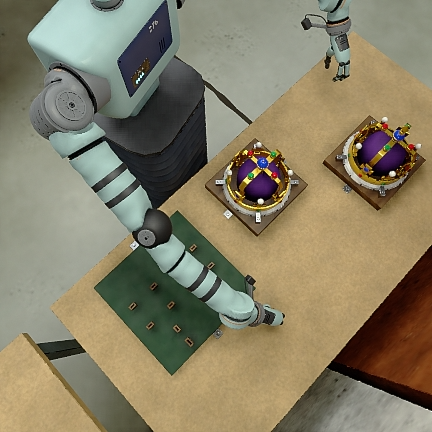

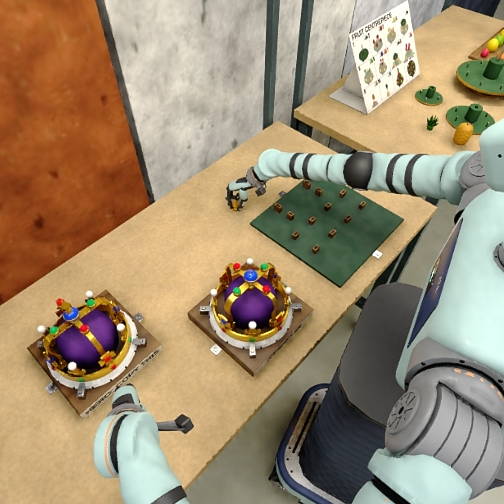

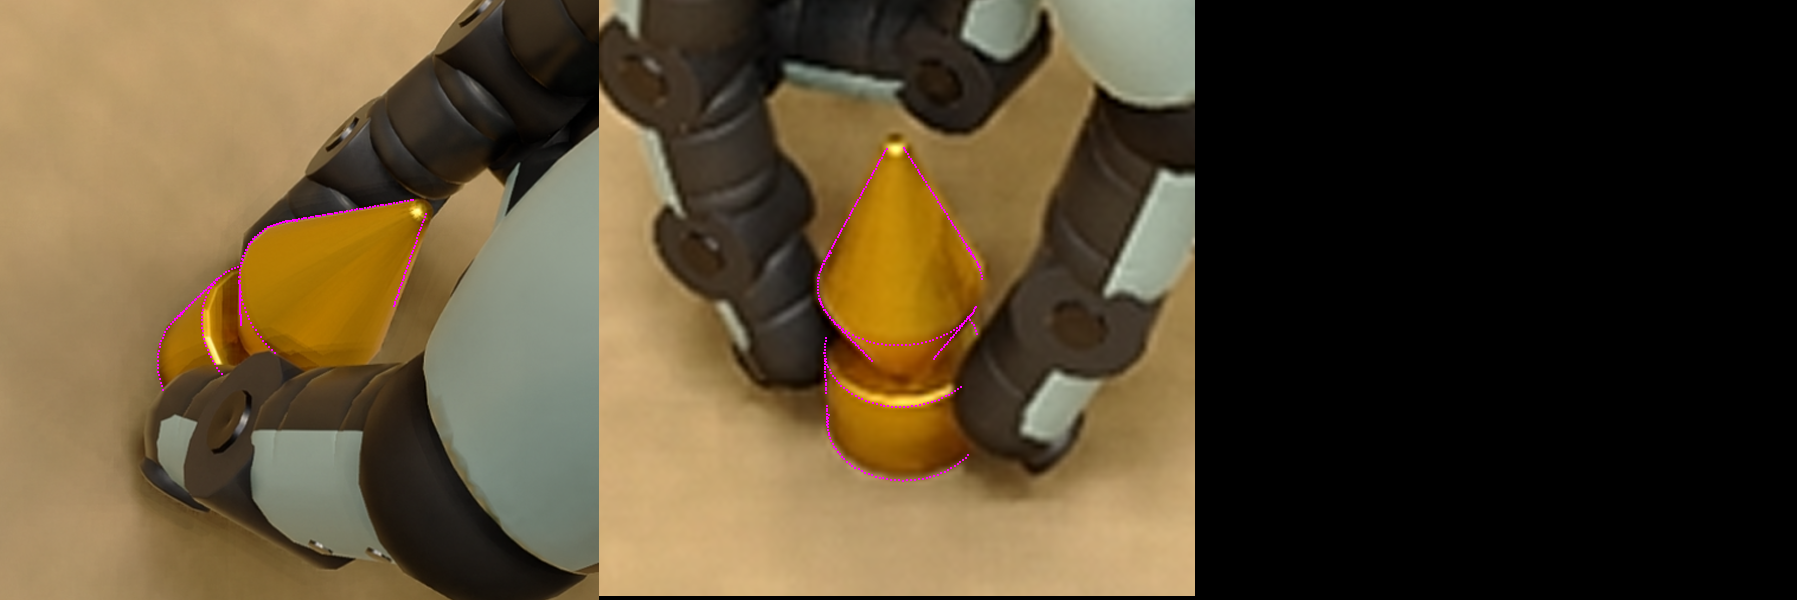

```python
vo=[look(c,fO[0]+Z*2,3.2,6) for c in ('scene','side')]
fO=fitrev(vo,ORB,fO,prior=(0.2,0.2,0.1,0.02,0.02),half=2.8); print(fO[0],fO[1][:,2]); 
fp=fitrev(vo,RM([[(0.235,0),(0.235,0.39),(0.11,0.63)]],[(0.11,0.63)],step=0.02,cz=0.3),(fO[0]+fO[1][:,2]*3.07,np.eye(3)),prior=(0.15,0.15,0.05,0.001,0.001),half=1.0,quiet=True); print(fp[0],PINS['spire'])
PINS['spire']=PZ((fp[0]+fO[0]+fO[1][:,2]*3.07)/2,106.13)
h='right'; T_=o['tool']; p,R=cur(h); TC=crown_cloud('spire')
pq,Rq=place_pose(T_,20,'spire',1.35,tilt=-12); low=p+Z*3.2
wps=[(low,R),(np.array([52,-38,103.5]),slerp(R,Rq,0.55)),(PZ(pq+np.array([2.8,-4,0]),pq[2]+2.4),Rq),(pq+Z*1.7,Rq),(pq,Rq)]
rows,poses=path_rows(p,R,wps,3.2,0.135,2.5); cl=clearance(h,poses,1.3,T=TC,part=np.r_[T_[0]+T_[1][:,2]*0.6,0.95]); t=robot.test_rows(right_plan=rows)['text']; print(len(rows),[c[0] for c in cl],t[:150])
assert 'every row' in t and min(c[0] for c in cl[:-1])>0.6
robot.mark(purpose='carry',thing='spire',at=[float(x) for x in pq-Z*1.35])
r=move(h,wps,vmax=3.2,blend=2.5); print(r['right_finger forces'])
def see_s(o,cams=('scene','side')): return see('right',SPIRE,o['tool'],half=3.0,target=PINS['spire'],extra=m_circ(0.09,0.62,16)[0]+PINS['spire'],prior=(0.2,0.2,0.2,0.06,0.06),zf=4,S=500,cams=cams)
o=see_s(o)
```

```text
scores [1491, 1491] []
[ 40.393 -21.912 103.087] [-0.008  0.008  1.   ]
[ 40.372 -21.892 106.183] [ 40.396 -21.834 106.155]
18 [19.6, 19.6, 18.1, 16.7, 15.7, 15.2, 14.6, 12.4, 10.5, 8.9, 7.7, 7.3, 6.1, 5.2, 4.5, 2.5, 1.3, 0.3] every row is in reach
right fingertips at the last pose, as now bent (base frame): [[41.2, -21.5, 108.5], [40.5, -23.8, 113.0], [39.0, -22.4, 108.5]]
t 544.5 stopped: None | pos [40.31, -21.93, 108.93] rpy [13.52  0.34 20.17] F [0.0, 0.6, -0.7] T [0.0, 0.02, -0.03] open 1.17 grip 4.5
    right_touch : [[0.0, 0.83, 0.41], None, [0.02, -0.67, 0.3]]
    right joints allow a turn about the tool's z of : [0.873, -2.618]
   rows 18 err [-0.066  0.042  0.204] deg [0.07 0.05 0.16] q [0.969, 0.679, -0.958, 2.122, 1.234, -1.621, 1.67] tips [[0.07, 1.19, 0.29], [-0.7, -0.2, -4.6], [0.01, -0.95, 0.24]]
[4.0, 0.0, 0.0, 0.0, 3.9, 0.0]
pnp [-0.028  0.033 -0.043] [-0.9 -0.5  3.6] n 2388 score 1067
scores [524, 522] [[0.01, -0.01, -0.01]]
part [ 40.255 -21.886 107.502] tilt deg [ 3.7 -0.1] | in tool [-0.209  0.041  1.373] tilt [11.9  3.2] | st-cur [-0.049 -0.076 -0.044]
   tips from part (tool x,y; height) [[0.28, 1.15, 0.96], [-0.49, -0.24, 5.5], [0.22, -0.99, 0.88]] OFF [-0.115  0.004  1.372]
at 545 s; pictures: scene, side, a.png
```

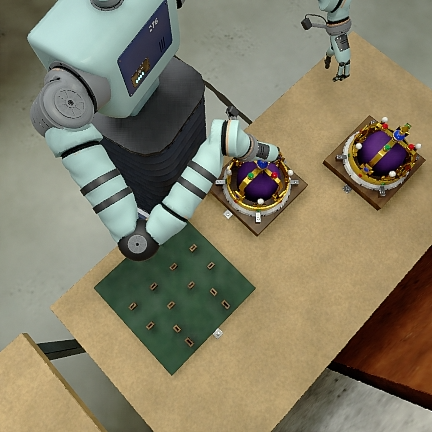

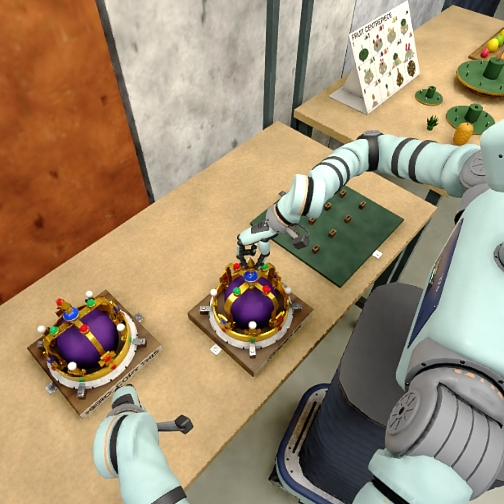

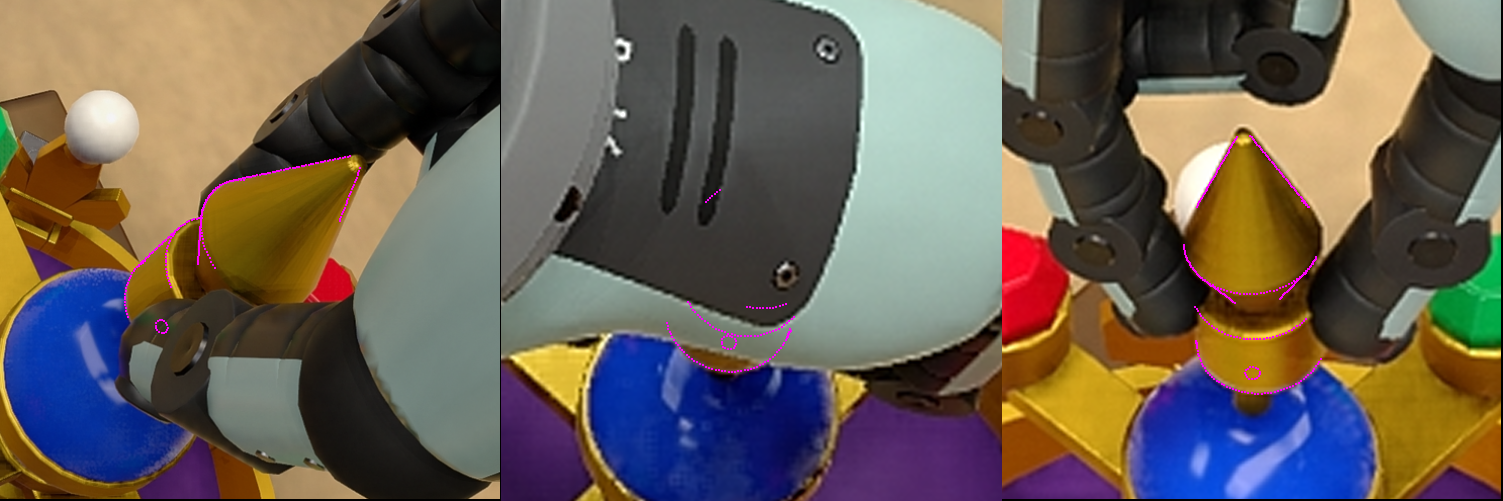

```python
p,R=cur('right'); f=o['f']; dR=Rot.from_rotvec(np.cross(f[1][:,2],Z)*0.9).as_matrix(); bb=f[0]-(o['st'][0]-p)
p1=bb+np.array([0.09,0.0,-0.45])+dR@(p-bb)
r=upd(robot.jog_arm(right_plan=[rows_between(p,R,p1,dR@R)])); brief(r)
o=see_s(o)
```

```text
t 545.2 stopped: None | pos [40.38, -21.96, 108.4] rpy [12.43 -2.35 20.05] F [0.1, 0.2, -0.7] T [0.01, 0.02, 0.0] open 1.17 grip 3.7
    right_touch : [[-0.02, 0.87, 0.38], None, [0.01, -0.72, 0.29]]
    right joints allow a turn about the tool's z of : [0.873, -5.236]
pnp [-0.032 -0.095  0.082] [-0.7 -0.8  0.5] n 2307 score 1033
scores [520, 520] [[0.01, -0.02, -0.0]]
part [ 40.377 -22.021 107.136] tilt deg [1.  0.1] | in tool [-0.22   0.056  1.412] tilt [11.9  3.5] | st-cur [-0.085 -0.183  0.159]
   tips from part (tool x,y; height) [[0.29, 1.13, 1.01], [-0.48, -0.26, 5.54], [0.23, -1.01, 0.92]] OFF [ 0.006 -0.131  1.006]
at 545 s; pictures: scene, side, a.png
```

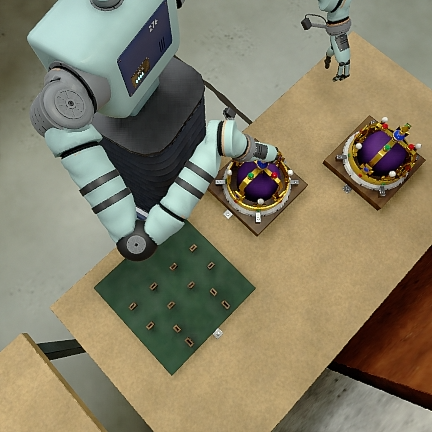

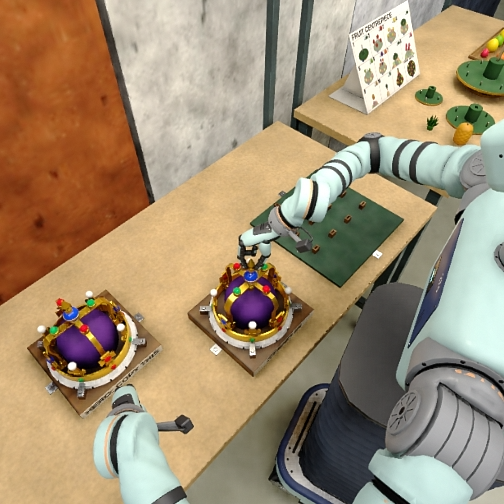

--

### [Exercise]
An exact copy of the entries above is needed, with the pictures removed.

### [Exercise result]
```python
vo=[look(c,fO[0]+Z*2,3.2,6) for c in ('scene','side')]
fO=fitrev(vo,ORB,fO,prior=(0.2,0.2,0.1,0.02,0.02),half=2.8); print(fO[0],fO[1][:,2]); 
fp=fitrev(vo,RM([[(0.235,0),(0.235,0.39),(0.11,0.63)]],[(0.11,0.63)],step=0.02,cz=0.3),(fO[0]+fO[1][:,2]*3.07,np.eye(3)),prior=(0.15,0.15,0.05,0.001,0.001),half=1.0,quiet=True); print(fp[0],PINS['spire'])
PINS['spire']=PZ((fp[0]+fO[0]+fO[1][:,2]*3.07)/2,106.13)
h='right'; T_=o['tool']; p,R=cur(h); TC=crown_cloud('spire')
pq,Rq=place_pose(T_,20,'spire',1.35,tilt=-12); low=p+Z*3.2
wps=[(low,R),(np.array([52,-38,103.5]),slerp(R,Rq,0.55)),(PZ(pq+np.array([2.8,-4,0]),pq[2]+2.4),Rq),(pq+Z*1.7,Rq),(pq,Rq)]
rows,poses=path_rows(p,R,wps,3.2,0.135,2.5); cl=clearance(h,poses,1.3,T=TC,part=np.r_[T_[0]+T_[1][:,2]*0.6,0.95]); t=robot.test_rows(right_plan=rows)['text']; print(len(rows),[c[0] for c in cl],t[:150])
assert 'every row' in t and min(c[0] for c in cl[:-1])>0.6
robot.mark(purpose='carry',thing='spire',at=[float(x) for x in pq-Z*1.35])
r=move(h,wps,vmax=3.2,blend=2.5); print(r['right_finger forces'])
def see_s(o,cams=('scene','side')): return see('right',SPIRE,o['tool'],half=3.0,target=PINS['spire'],extra=m_circ(0.09,0.62,16)[0]+PINS['spire'],prior=(0.2,0.2,0.2,0.06,0.06),zf=4,S=500,cams=cams)
o=see_s(o)
```

```text
scores [1491, 1491] []
[ 40.393 -21.912 103.087] [-0.008  0.008  1.   ]
[ 40.372 -21.892 106.183] [ 40.396 -21.834 106.155]
18 [19.6, 19.6, 18.1, 16.7, 15.7, 15.2, 14.6, 12.4, 10.5, 8.9, 7.7, 7.3, 6.1, 5.2, 4.5, 2.5, 1.3, 0.3] every row is in reach
right fingertips at the last pose, as now bent (base frame): [[41.2, -21.5, 108.5], [40.5, -23.8, 113.0], [39.0, -22.4, 108.5]]
t 544.5 stopped: None | pos [40.31, -21.93, 108.93] rpy [13.52  0.34 20.17] F [0.0, 0.6, -0.7] T [0.0, 0.02, -0.03] open 1.17 grip 4.5
    right_touch : [[0.0, 0.83, 0.41], None, [0.02, -0.67, 0.3]]
    right joints allow a turn about the tool's z of : [0.873, -2.618]
   rows 18 err [-0.066  0.042  0.204] deg [0.07 0.05 0.16] q [0.969, 0.679, -0.958, 2.122, 1.234, -1.621, 1.67] tips [[0.07, 1.19, 0.29], [-0.7, -0.2, -4.6], [0.01, -0.95, 0.24]]
[4.0, 0.0, 0.0, 0.0, 3.9, 0.0]
pnp [-0.028  0.033 -0.043] [-0.9 -0.5  3.6] n 2388 score 1067
scores [524, 522] [[0.01, -0.01, -0.01]]
part [ 40.255 -21.886 107.502] tilt deg [ 3.7 -0.1] | in tool [-0.209  0.041  1.373] tilt [11.9  3.2] | st-cur [-0.049 -0.076 -0.044]
   tips from part (tool x,y; height) [[0.28, 1.15, 0.96], [-0.49, -0.24, 5.5], [0.22, -0.99, 0.88]] OFF [-0.115  0.004  1.372]
at 545 s; pictures: scene, side, a.png
```




```python
p,R=cur('right'); f=o['f']; dR=Rot.from_rotvec(np.cross(f[1][:,2],Z)*0.9).as_matrix(); bb=f[0]-(o['st'][0]-p)
p1=bb+np.array([0.09,0.0,-0.45])+dR@(p-bb)
r=upd(robot.jog_arm(right_plan=[rows_between(p,R,p1,dR@R)])); brief(r)
o=see_s(o)
```

```text
t 545.2 stopped: None | pos [40.38, -21.96, 108.4] rpy [12.43 -2.35 20.05] F [0.1, 0.2, -0.7] T [0.01, 0.02, 0.0] open 1.17 grip 3.7
    right_touch : [[-0.02, 0.87, 0.38], None, [0.01, -0.72, 0.29]]
    right joints allow a turn about the tool's z of : [0.873, -5.236]
pnp [-0.032 -0.095  0.082] [-0.7 -0.8  0.5] n 2307 score 1033
scores [520, 520] [[0.01, -0.02, -0.0]]
part [ 40.377 -22.021 107.136] tilt deg [1.  0.1] | in tool [-0.22   0.056  1.412] tilt [11.9  3.5] | st-cur [-0.085 -0.183  0.159]
   tips from part (tool x,y; height) [[0.29, 1.13, 1.01], [-0.48, -0.26, 5.54], [0.23, -1.01, 0.92]] OFF [ 0.006 -0.131  1.006]
at 545 s; pictures: scene, side, a.png
```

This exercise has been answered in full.